After Tandon, religious individuals and organizations shouldn’t have to work as hard to make a successful religious exercise claim. Judges may interpret the decision to mean that any secular exception, even if it’s not really comparable to the religious one requested, violates Smith’s “neutral and generally applicable” standard, as two legal scholars recently wrote in USA Today.
However, few religious freedom experts believe battles over Smith are over, especially since Tandon was not a traditional ruling. That case wasn’t argued before the court and the opinion was unsigned. Although the justices didn’t limit its application, they also haven’t yet reiterated their new ideas about Smith in a more formal way.

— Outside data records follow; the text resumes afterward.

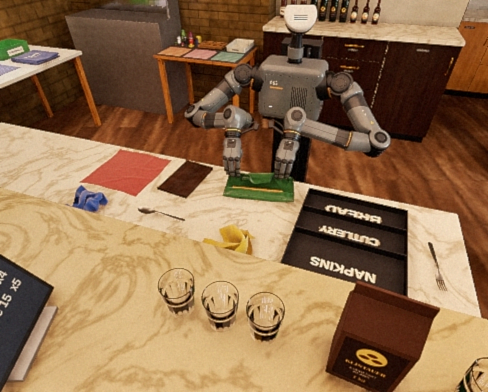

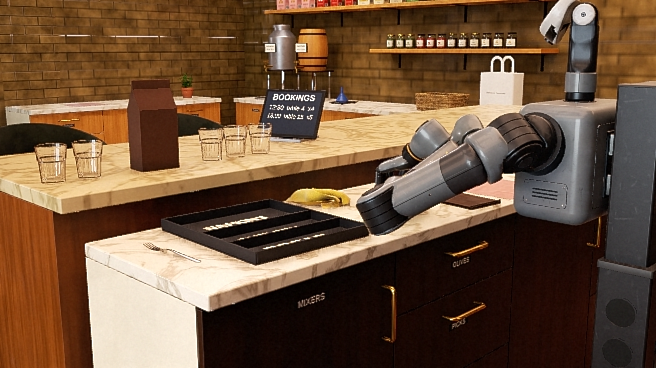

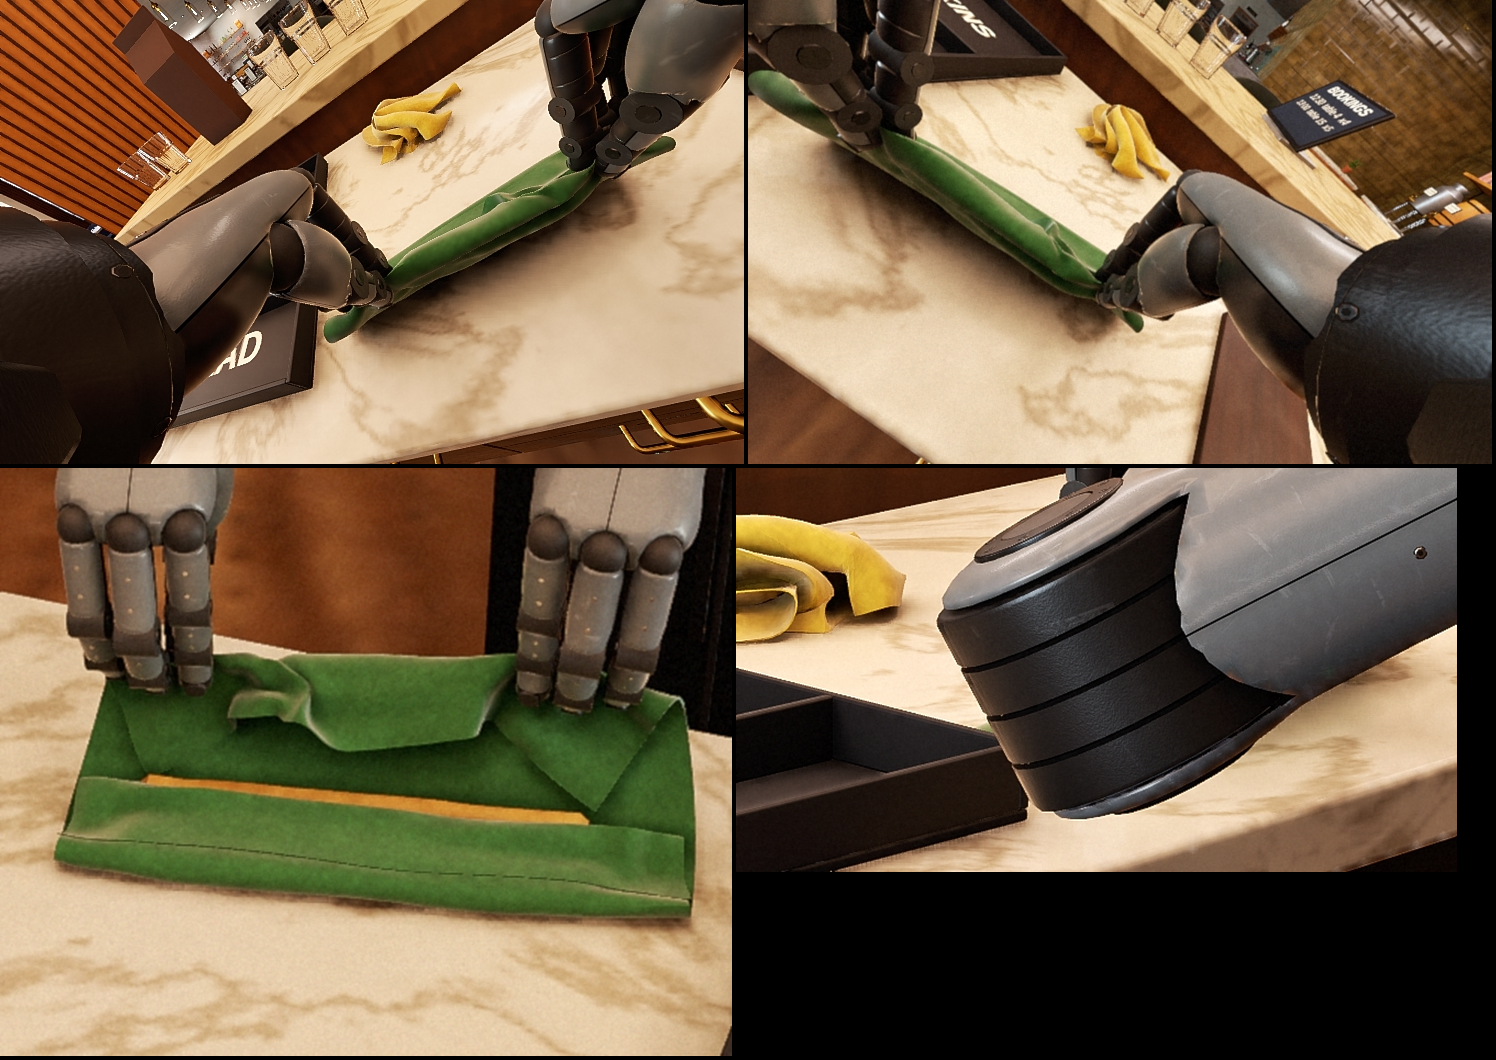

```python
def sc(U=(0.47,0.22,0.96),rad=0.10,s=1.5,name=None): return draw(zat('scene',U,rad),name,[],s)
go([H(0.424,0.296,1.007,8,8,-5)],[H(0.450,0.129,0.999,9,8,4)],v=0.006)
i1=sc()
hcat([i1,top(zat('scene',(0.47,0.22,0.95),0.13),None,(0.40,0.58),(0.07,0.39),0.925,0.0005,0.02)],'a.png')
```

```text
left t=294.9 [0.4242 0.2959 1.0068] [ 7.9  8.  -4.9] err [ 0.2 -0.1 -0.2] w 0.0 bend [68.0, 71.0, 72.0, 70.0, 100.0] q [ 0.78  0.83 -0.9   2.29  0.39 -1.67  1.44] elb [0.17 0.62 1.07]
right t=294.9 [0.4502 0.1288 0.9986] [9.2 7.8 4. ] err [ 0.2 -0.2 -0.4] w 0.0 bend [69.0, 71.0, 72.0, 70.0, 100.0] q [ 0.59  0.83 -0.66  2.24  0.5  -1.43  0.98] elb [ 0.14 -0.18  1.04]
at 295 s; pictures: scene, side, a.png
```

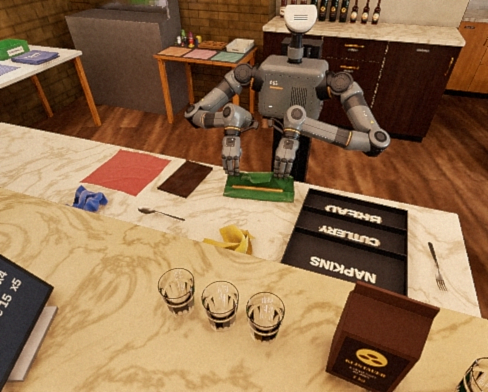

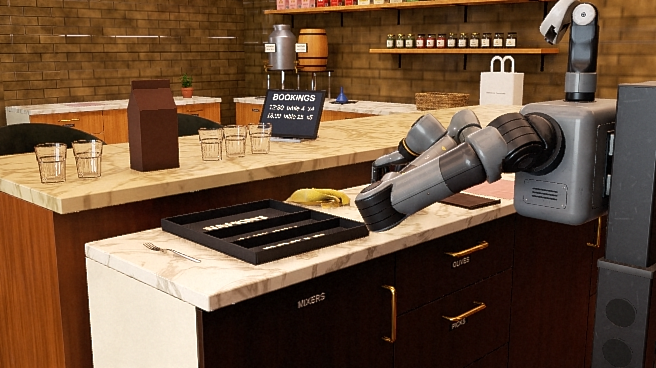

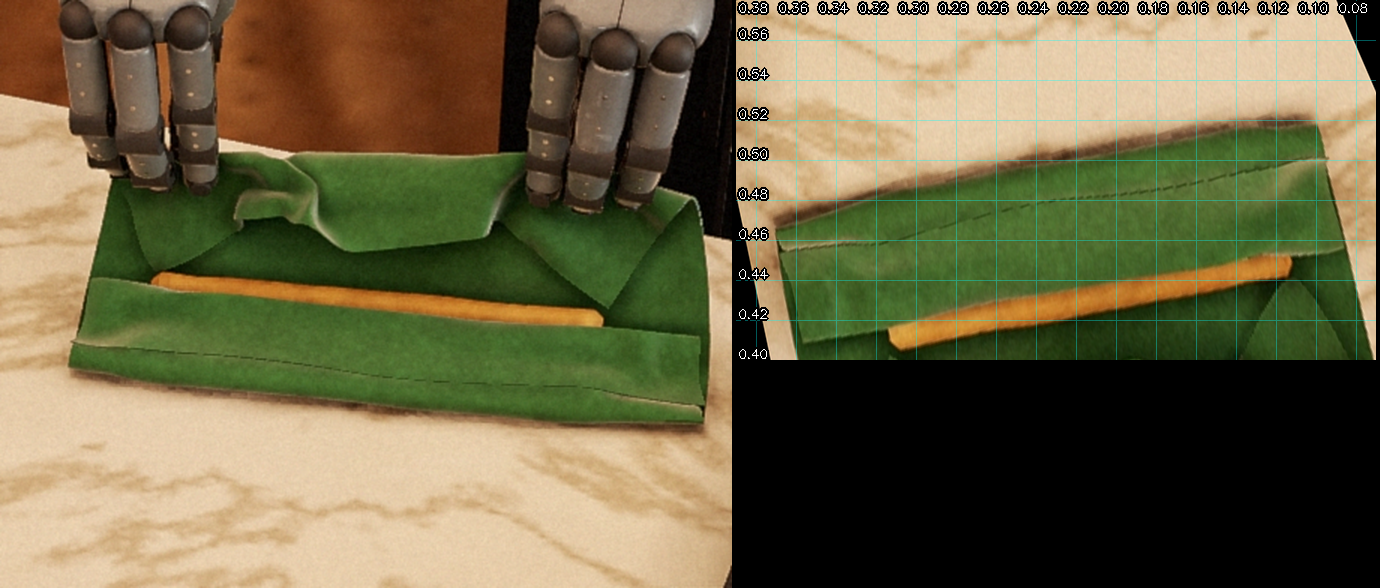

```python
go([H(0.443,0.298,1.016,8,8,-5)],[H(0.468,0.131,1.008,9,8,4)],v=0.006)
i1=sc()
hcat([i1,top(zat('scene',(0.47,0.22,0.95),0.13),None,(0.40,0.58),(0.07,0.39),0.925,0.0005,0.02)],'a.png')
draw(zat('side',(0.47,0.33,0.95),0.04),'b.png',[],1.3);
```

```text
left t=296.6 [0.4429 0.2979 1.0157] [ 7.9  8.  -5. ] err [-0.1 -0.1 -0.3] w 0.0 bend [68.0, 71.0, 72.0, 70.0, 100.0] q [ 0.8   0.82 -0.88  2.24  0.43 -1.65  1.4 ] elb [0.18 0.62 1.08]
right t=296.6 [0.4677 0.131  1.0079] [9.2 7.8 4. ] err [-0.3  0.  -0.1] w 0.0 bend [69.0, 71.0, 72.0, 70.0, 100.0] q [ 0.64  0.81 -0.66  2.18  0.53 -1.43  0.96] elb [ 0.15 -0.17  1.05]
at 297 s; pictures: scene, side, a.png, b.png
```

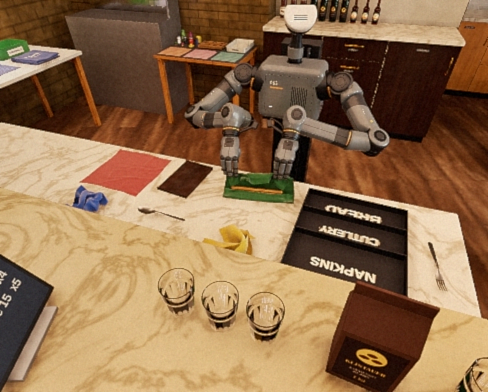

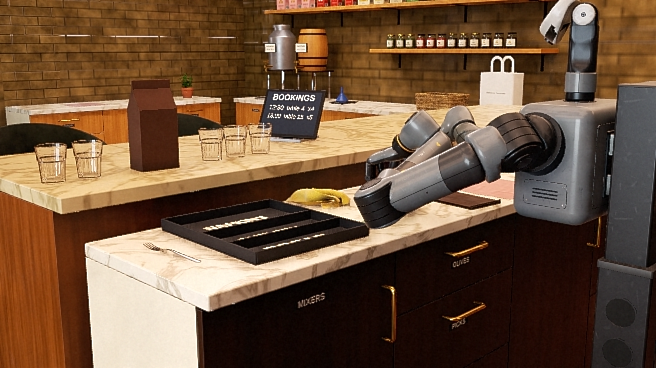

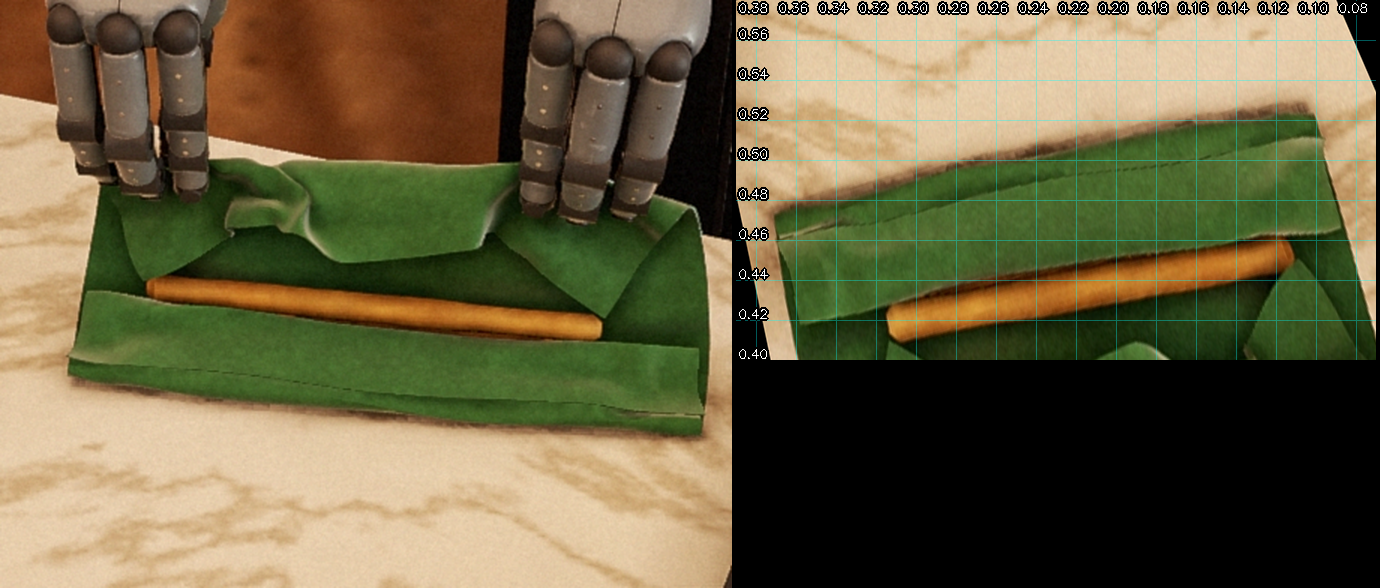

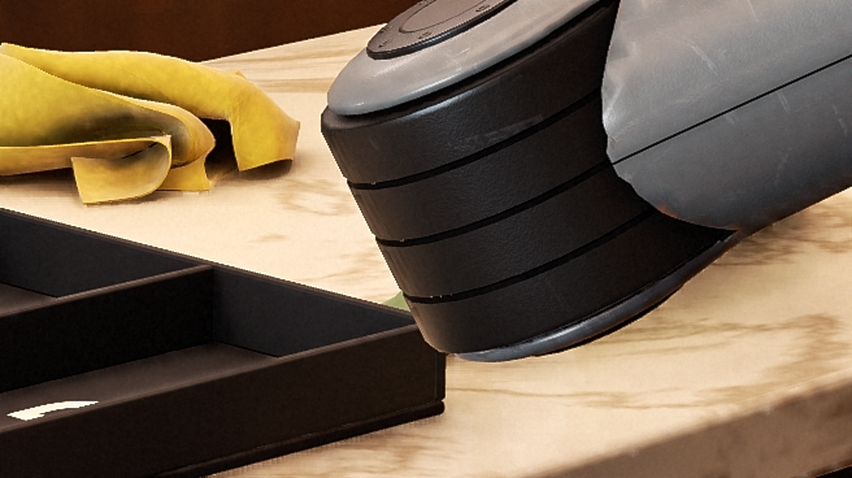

But that could change in the very near future when the court rules on its biggest religious freedom case this term. In Fulton v. Philadelphia, which pits a Catholic foster care agency against city officials, justices have been asked to entirely overturn Smith and further strengthen the free exercise clause.
In light of the Tandon decision, it seems there will be enough votes for the court to, at the very least, affirm that Smith only rarely applies, religious freedom experts told me.
In the future, legal scholars could point to the pandemic era as the end of limits on the free exercise clause.
Fresh off the press
The American Enterprise Institute hosted a discussion last week on a new book exploring the rise of secularism within the United States. I watched the event and then wrote about how America’s so-called “secular surge” could disrupt the world of politics.
Term of the week: Shadow docket
The Tandon v. Newsom decision I described above is called a “shadow docket” ruling because it didn’t come about through the court’s standard procedures. In other words, the justices did not hear oral arguments in the case and not much time passed between the request for intervention and the court’s ruling.
Shadow docket decisions are controversial because, in some cases, they alter established legal precedent with little explanation. Justices don’t even need to say which way they voted. These rulings have become more common in recent years as more and more policymakers and organizations seek emergency intervention.
What I’m reading...
In case you missed it, the Supreme Court has agreed to hear a case next term that could dramatically redefine abortion rights. The decision comes at the same time that many state legislatures are passing laws limiting the availability of abortions. According to The New York Times, some liberal abortion rights activists are frustrated that President Joe Biden has said little about these developments. “What we really need is for President Biden to be a bold and transformational leader on abortion right now,” said one activist to the Times.
The recent violence in Israel and the occupied Palestinian territories has disrupted the work of peace organizations in the United States, NPR recently reported. Muslims and Jews who once bonded over a shared interest in improving conditions in the Middle East are now struggling to find common ground.
In late April, Biden released his American Families Plan, an ambitious proposal that aims to help caregivers and working parents, in addition to addressing a wide variety of other family related concerns. Rachel Anderson, a family policy expert, discussed what Christians should know about Biden’s plan on a recent episode of Christianity Today’s “Quick to Listen” podcast.
Odds and ends
A new analysis from Pew Research Center shows that religiously affiliated Americans are less supportive of marijuana legalization than unaffiliated ones. If you read my recent story on pastors and pot, Pew’s findings shouldn’t be much of a surprise.
Brookings is hosting a virtual event on June 10 that will explore how faith leaders can help heal an increasingly divided country. Speakers include Melissa Rogers, who leads the Biden administration’s White House Office of Faith-based and Neighborhood Partnerships.